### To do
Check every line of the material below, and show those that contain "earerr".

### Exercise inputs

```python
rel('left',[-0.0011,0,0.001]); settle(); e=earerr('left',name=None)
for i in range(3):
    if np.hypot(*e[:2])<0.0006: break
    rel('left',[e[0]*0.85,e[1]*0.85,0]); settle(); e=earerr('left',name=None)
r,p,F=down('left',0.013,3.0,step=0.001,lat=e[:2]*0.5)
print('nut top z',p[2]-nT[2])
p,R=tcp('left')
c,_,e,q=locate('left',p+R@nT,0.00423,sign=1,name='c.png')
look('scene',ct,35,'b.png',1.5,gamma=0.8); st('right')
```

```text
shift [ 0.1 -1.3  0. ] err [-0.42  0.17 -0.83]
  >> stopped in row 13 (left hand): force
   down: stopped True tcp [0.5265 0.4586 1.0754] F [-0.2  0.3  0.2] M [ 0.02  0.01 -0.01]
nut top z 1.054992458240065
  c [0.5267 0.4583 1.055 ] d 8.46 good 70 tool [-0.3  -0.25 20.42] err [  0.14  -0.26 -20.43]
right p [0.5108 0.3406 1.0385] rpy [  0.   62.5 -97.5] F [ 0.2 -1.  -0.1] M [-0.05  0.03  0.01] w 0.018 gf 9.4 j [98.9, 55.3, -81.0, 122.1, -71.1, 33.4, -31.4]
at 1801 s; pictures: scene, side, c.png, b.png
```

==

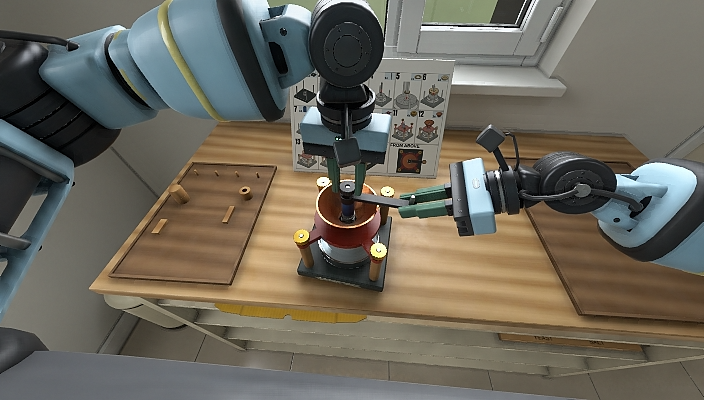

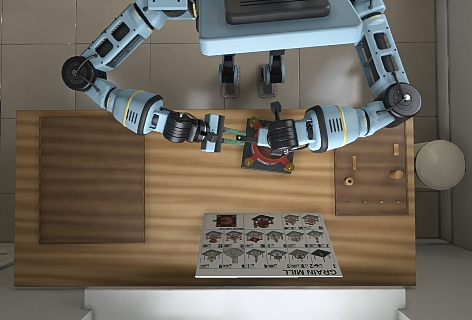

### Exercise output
rel('left',[-0.0011,0,0.001]); settle(); e=earerr('left',name=None)
    rel('left',[e[0]*0.85,e[1]*0.85,0]); settle(); e=earerr('left',name=None)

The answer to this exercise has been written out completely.